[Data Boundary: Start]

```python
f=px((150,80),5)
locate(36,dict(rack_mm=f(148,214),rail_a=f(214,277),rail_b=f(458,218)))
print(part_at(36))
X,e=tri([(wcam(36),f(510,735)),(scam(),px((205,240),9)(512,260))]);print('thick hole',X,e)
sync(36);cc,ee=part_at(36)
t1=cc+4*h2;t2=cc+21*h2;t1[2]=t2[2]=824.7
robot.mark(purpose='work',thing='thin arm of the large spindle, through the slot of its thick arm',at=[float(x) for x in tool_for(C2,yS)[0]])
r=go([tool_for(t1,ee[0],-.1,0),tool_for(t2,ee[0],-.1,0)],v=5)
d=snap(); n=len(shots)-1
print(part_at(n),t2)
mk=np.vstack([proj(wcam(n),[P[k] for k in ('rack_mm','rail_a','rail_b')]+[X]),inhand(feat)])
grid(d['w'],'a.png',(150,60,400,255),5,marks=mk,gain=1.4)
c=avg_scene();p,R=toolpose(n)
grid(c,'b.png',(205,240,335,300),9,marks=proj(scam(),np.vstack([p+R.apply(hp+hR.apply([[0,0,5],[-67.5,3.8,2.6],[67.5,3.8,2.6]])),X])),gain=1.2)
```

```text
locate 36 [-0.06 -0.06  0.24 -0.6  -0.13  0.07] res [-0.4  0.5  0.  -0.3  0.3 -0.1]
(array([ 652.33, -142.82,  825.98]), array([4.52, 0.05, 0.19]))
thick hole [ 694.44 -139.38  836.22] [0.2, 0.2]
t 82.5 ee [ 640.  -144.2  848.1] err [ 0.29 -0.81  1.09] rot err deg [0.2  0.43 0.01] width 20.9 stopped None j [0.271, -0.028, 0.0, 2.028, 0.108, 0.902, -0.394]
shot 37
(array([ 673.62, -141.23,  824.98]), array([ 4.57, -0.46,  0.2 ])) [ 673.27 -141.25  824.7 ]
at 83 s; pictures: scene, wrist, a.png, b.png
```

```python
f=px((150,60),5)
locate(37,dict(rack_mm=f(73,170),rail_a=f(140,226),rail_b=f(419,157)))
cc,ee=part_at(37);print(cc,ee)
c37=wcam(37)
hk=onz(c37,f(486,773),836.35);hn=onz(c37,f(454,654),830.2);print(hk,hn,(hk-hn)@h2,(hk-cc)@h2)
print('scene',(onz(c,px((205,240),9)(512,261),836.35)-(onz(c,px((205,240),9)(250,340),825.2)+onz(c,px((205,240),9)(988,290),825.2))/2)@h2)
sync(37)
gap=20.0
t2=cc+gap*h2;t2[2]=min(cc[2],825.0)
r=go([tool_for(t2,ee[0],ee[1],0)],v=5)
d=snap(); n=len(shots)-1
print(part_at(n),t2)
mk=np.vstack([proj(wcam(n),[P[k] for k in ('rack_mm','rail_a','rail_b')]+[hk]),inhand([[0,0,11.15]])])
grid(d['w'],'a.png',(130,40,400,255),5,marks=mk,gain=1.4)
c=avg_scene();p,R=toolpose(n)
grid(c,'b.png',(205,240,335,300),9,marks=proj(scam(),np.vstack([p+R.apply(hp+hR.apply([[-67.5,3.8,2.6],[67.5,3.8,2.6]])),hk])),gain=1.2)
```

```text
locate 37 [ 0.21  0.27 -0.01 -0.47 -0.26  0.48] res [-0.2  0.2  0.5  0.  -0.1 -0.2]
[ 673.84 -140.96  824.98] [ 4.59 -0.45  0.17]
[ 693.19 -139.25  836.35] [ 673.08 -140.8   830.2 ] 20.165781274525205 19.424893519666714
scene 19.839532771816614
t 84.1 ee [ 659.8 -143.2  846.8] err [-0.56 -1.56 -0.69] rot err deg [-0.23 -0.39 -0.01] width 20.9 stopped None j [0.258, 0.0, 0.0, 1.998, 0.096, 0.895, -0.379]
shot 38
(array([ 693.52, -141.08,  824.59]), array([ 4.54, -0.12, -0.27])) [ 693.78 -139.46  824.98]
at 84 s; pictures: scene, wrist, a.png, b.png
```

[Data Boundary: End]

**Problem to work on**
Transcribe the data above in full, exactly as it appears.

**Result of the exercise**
```python
f=px((150,80),5)
locate(36,dict(rack_mm=f(148,214),rail_a=f(214,277),rail_b=f(458,218)))
print(part_at(36))
X,e=tri([(wcam(36),f(510,735)),(scam(),px((205,240),9)(512,260))]);print('thick hole',X,e)
sync(36);cc,ee=part_at(36)
t1=cc+4*h2;t2=cc+21*h2;t1[2]=t2[2]=824.7
robot.mark(purpose='work',thing='thin arm of the large spindle, through the slot of its thick arm',at=[float(x) for x in tool_for(C2,yS)[0]])
r=go([tool_for(t1,ee[0],-.1,0),tool_for(t2,ee[0],-.1,0)],v=5)
d=snap(); n=len(shots)-1
print(part_at(n),t2)
mk=np.vstack([proj(wcam(n),[P[k] for k in ('rack_mm','rail_a','rail_b')]+[X]),inhand(feat)])
grid(d['w'],'a.png',(150,60,400,255),5,marks=mk,gain=1.4)
c=avg_scene();p,R=toolpose(n)
grid(c,'b.png',(205,240,335,300),9,marks=proj(scam(),np.vstack([p+R.apply(hp+hR.apply([[0,0,5],[-67.5,3.8,2.6],[67.5,3.8,2.6]])),X])),gain=1.2)
```

```text
locate 36 [-0.06 -0.06  0.24 -0.6  -0.13  0.07] res [-0.4  0.5  0.  -0.3  0.3 -0.1]
(array([ 652.33, -142.82,  825.98]), array([4.52, 0.05, 0.19]))
thick hole [ 694.44 -139.38  836.22] [0.2, 0.2]
t 82.5 ee [ 640.  -144.2  848.1] err [ 0.29 -0.81  1.09] rot err deg [0.2  0.43 0.01] width 20.9 stopped None j [0.271, -0.028, 0.0, 2.028, 0.108, 0.902, -0.394]
shot 37
(array([ 673.62, -141.23,  824.98]), array([ 4.57, -0.46,  0.2 ])) [ 673.27 -141.25  824.7 ]
at 83 s; pictures: scene, wrist, a.png, b.png
```

```python
f=px((150,60),5)
locate(37,dict(rack_mm=f(73,170),rail_a=f(140,226),rail_b=f(419,157)))
cc,ee=part_at(37);print(cc,ee)
c37=wcam(37)
hk=onz(c37,f(486,773),836.35);hn=onz(c37,f(454,654),830.2);print(hk,hn,(hk-hn)@h2,(hk-cc)@h2)
print('scene',(onz(c,px((205,240),9)(512,261),836.35)-(onz(c,px((205,240),9)(250,340),825.2)+onz(c,px((205,240),9)(988,290),825.2))/2)@h2)
sync(37)
gap=20.0
t2=cc+gap*h2;t2[2]=min(cc[2],825.0)
r=go([tool_for(t2,ee[0],ee[1],0)],v=5)
d=snap(); n=len(shots)-1
print(part_at(n),t2)
mk=np.vstack([proj(wcam(n),[P[k] for k in ('rack_mm','rail_a','rail_b')]+[hk]),inhand([[0,0,11.15]])])
grid(d['w'],'a.png',(130,40,400,255),5,marks=mk,gain=1.4)
c=avg_scene();p,R=toolpose(n)
grid(c,'b.png',(205,240,335,300),9,marks=proj(scam(),np.vstack([p+R.apply(hp+hR.apply([[-67.5,3.8,2.6],[67.5,3.8,2.6]])),hk])),gain=1.2)
```

```text
locate 37 [ 0.21  0.27 -0.01 -0.47 -0.26  0.48] res [-0.2  0.2  0.5  0.  -0.1 -0.2]
[ 673.84 -140.96  824.98] [ 4.59 -0.45  0.17]
[ 693.19 -139.25  836.35] [ 673.08 -140.8   830.2 ] 20.165781274525205 19.424893519666714
scene 19.839532771816614
t 84.1 ee [ 659.8 -143.2  846.8] err [-0.56 -1.56 -0.69] rot err deg [-0.23 -0.39 -0.01] width 20.9 stopped None j [0.258, 0.0, 0.0, 1.998, 0.096, 0.895, -0.379]
shot 38
(array([ 693.52, -141.08,  824.59]), array([ 4.54, -0.12, -0.27])) [ 693.78 -139.46  824.98]
at 84 s; pictures: scene, wrist, a.png, b.png
```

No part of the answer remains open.